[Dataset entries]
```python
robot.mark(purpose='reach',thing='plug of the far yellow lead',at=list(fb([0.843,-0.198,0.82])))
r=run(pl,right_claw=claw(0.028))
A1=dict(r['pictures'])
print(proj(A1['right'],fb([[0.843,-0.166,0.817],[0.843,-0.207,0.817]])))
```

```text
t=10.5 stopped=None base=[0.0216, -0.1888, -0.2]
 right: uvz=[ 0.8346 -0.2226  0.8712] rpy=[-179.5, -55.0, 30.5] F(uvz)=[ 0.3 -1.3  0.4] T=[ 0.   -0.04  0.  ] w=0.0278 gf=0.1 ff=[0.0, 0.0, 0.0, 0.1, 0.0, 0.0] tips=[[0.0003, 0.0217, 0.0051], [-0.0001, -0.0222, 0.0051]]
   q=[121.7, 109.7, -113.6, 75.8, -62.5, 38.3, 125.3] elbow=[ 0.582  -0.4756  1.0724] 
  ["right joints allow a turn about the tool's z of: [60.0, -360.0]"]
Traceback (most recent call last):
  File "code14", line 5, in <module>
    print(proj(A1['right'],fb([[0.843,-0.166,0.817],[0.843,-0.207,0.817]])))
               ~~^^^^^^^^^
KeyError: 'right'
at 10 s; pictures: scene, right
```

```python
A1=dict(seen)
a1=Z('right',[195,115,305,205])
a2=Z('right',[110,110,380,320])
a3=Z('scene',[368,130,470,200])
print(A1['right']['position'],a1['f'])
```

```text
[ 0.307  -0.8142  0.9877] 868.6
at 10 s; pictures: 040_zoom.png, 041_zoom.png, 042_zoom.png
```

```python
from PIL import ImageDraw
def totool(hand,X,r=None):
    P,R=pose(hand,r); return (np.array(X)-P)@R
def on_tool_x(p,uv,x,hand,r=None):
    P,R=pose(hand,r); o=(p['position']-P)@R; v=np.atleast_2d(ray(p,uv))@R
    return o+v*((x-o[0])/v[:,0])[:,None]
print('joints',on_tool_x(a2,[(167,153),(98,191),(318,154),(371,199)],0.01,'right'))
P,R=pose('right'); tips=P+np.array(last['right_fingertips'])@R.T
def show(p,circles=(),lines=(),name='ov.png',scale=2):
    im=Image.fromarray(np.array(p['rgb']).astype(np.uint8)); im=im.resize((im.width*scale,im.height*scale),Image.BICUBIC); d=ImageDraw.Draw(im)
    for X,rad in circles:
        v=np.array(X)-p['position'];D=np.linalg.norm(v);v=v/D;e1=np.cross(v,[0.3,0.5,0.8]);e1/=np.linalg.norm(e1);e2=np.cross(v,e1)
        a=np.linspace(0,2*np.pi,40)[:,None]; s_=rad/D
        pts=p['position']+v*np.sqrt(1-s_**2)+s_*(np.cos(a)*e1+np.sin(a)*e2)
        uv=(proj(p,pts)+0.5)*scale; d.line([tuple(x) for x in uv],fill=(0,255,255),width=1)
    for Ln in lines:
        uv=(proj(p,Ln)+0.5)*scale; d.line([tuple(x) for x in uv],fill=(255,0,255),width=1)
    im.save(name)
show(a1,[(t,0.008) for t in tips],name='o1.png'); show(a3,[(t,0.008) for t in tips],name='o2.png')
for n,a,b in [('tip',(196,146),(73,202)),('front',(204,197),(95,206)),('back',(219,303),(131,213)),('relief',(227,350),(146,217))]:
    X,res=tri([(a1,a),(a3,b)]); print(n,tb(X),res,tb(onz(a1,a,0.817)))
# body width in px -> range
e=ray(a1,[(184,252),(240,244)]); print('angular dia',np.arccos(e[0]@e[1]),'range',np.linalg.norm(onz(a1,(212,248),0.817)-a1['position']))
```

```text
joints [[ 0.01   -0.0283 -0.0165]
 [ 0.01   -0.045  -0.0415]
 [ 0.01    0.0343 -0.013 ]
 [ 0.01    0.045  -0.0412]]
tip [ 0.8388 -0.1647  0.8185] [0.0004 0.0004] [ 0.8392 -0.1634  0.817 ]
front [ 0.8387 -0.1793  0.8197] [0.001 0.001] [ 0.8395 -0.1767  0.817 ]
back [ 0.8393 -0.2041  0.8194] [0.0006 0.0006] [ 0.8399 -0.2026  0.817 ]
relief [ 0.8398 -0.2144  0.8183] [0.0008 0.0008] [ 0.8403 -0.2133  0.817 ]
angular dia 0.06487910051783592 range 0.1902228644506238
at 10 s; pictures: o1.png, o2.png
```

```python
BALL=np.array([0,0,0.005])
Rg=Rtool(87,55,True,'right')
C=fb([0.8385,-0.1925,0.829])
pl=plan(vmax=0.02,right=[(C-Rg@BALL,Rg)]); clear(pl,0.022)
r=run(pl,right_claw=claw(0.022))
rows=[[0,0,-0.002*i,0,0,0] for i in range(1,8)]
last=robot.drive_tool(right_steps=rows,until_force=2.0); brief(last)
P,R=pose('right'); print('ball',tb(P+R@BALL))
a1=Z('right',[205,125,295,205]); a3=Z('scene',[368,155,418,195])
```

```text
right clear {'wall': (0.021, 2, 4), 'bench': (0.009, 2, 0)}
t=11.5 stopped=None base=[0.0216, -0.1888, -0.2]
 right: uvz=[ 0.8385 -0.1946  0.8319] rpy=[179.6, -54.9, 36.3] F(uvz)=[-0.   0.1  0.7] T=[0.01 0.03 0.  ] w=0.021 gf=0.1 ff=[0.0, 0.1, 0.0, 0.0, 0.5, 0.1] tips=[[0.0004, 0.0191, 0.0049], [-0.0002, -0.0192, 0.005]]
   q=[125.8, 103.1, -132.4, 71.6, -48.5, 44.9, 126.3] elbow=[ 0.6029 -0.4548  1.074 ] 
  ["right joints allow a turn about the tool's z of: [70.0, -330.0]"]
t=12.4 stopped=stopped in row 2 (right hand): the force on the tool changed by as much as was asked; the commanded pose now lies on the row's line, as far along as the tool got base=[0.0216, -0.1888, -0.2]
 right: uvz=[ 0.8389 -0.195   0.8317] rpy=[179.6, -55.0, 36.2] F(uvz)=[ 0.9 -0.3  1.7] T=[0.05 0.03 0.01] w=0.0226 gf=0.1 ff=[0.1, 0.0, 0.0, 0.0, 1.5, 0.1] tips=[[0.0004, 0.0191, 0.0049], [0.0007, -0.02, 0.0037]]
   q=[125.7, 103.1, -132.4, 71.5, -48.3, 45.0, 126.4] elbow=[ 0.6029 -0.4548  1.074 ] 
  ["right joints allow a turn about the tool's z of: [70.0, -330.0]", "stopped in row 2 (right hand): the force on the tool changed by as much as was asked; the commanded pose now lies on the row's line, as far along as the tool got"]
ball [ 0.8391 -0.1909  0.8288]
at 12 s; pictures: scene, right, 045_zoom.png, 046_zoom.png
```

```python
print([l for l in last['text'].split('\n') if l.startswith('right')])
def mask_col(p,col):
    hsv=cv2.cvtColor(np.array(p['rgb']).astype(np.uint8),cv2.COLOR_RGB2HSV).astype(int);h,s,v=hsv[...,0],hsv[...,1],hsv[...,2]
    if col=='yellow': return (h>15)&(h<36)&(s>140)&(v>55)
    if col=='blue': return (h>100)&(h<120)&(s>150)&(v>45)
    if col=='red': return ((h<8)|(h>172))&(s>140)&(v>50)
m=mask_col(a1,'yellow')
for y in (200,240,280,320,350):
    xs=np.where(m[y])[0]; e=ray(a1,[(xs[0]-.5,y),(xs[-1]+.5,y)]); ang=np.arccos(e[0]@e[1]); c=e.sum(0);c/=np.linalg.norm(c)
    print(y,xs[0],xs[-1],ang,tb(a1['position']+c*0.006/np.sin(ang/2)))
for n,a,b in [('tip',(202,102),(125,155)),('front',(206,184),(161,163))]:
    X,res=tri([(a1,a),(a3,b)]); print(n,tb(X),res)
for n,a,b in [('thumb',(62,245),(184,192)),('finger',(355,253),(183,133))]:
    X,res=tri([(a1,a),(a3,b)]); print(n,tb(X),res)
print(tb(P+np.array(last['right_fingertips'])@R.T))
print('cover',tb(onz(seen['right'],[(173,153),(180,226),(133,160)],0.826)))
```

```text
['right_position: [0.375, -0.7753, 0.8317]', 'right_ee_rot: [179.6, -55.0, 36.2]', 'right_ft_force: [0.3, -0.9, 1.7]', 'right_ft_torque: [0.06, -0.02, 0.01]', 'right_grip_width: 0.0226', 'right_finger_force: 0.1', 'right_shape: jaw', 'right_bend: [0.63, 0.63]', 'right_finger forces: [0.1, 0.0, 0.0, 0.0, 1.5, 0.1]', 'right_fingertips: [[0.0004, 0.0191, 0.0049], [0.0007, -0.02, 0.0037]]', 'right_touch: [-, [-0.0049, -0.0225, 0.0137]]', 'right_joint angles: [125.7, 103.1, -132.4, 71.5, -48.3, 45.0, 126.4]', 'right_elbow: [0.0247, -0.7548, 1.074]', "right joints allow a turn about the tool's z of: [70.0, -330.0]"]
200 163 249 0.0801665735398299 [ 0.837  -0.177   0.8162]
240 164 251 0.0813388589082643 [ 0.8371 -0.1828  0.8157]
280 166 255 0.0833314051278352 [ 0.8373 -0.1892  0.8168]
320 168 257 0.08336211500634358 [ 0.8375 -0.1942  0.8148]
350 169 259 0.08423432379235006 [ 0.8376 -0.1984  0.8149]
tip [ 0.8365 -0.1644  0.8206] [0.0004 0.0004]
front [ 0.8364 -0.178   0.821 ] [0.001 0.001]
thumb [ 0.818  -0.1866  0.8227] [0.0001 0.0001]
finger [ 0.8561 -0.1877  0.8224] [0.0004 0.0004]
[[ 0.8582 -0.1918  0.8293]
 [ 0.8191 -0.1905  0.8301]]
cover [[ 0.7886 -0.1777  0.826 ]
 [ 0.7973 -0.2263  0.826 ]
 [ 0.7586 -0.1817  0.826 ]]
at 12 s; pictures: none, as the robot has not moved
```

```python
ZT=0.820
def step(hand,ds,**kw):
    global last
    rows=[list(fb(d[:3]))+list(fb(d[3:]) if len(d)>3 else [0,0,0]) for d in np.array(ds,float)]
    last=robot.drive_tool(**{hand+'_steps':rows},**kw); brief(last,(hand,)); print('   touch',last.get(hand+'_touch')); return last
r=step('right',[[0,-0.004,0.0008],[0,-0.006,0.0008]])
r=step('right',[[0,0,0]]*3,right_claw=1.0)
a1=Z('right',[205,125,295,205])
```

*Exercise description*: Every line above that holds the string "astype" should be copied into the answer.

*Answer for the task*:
    im=Image.fromarray(np.array(p['rgb']).astype(np.uint8)); im=im.resize((im.width*scale,im.height*scale),Image.BICUBIC); d=ImageDraw.Draw(im)
    hsv=cv2.cvtColor(np.array(p['rgb']).astype(np.uint8),cv2.COLOR_RGB2HSV).astype(int);h,s,v=hsv[...,0],hsv[...,1],hsv[...,2]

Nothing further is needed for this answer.